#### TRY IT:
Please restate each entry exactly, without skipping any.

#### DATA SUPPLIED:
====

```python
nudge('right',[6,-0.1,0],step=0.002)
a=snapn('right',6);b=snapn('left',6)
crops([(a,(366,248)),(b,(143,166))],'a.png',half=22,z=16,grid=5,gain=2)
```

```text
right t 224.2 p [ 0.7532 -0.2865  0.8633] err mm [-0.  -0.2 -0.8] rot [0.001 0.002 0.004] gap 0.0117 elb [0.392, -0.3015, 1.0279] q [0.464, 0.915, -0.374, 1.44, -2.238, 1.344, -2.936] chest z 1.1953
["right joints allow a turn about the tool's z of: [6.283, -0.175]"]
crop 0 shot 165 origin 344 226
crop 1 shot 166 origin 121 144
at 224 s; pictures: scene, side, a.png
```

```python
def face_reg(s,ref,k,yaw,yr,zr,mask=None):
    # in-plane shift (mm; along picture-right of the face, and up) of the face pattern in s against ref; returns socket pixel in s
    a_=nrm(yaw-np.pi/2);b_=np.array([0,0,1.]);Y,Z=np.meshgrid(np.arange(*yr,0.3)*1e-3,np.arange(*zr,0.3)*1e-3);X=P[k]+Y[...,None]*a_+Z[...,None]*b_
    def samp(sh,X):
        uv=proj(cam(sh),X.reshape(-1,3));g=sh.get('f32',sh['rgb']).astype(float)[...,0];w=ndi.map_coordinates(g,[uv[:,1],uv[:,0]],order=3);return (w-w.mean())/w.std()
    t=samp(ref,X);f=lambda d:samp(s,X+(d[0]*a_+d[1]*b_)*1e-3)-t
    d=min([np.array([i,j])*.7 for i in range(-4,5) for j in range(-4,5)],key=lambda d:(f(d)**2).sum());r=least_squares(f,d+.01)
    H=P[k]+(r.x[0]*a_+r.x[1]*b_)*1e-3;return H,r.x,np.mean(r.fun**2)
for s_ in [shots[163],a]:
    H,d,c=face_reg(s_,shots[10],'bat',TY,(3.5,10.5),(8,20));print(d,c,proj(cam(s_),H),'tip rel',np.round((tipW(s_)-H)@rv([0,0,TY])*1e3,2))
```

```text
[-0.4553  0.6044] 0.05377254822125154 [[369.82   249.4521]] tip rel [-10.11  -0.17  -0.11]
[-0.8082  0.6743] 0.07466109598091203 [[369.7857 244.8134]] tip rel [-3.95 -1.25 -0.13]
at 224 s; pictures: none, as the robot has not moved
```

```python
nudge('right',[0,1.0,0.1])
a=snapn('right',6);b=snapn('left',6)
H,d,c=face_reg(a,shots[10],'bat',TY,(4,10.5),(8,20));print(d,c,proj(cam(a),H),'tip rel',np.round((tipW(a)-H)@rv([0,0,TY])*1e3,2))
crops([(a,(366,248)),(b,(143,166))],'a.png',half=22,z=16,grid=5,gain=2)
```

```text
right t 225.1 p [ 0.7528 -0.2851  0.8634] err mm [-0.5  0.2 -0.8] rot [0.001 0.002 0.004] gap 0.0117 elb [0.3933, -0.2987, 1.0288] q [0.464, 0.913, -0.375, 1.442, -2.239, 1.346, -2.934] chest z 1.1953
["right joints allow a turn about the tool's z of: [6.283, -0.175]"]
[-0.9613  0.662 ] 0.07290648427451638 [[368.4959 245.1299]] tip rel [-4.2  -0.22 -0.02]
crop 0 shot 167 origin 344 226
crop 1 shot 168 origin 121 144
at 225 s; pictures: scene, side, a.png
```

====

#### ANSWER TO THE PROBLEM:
```python
nudge('right',[6,-0.1,0],step=0.002)
a=snapn('right',6);b=snapn('left',6)
crops([(a,(366,248)),(b,(143,166))],'a.png',half=22,z=16,grid=5,gain=2)
```

```text
right t 224.2 p [ 0.7532 -0.2865  0.8633] err mm [-0.  -0.2 -0.8] rot [0.001 0.002 0.004] gap 0.0117 elb [0.392, -0.3015, 1.0279] q [0.464, 0.915, -0.374, 1.44, -2.238, 1.344, -2.936] chest z 1.1953
["right joints allow a turn about the tool's z of: [6.283, -0.175]"]
crop 0 shot 165 origin 344 226
crop 1 shot 166 origin 121 144
at 224 s; pictures: scene, side, a.png
```

```python
def face_reg(s,ref,k,yaw,yr,zr,mask=None):
    # in-plane shift (mm; along picture-right of the face, and up) of the face pattern in s against ref; returns socket pixel in s
    a_=nrm(yaw-np.pi/2);b_=np.array([0,0,1.]);Y,Z=np.meshgrid(np.arange(*yr,0.3)*1e-3,np.arange(*zr,0.3)*1e-3);X=P[k]+Y[...,None]*a_+Z[...,None]*b_
    def samp(sh,X):
        uv=proj(cam(sh),X.reshape(-1,3));g=sh.get('f32',sh['rgb']).astype(float)[...,0];w=ndi.map_coordinates(g,[uv[:,1],uv[:,0]],order=3);return (w-w.mean())/w.std()
    t=samp(ref,X);f=lambda d:samp(s,X+(d[0]*a_+d[1]*b_)*1e-3)-t
    d=min([np.array([i,j])*.7 for i in range(-4,5) for j in range(-4,5)],key=lambda d:(f(d)**2).sum());r=least_squares(f,d+.01)
    H=P[k]+(r.x[0]*a_+r.x[1]*b_)*1e-3;return H,r.x,np.mean(r.fun**2)
for s_ in [shots[163],a]:
    H,d,c=face_reg(s_,shots[10],'bat',TY,(3.5,10.5),(8,20));print(d,c,proj(cam(s_),H),'tip rel',np.round((tipW(s_)-H)@rv([0,0,TY])*1e3,2))
```

```text
[-0.4553  0.6044] 0.05377254822125154 [[369.82   249.4521]] tip rel [-10.11  -0.17  -0.11]
[-0.8082  0.6743] 0.07466109598091203 [[369.7857 244.8134]] tip rel [-3.95 -1.25 -0.13]
at 224 s; pictures: none, as the robot has not moved
```

```python
nudge('right',[0,1.0,0.1])
a=snapn('right',6);b=snapn('left',6)
H,d,c=face_reg(a,shots[10],'bat',TY,(4,10.5),(8,20));print(d,c,proj(cam(a),H),'tip rel',np.round((tipW(a)-H)@rv([0,0,TY])*1e3,2))
crops([(a,(366,248)),(b,(143,166))],'a.png',half=22,z=16,grid=5,gain=2)
```

```text
right t 225.1 p [ 0.7528 -0.2851  0.8634] err mm [-0.5  0.2 -0.8] rot [0.001 0.002 0.004] gap 0.0117 elb [0.3933, -0.2987, 1.0288] q [0.464, 0.913, -0.375, 1.442, -2.239, 1.346, -2.934] chest z 1.1953
["right joints allow a turn about the tool's z of: [6.283, -0.175]"]
[-0.9613  0.662 ] 0.07290648427451638 [[368.4959 245.1299]] tip rel [-4.2  -0.22 -0.02]
crop 0 shot 167 origin 344 226
crop 1 shot 168 origin 121 144
at 225 s; pictures: scene, side, a.png
```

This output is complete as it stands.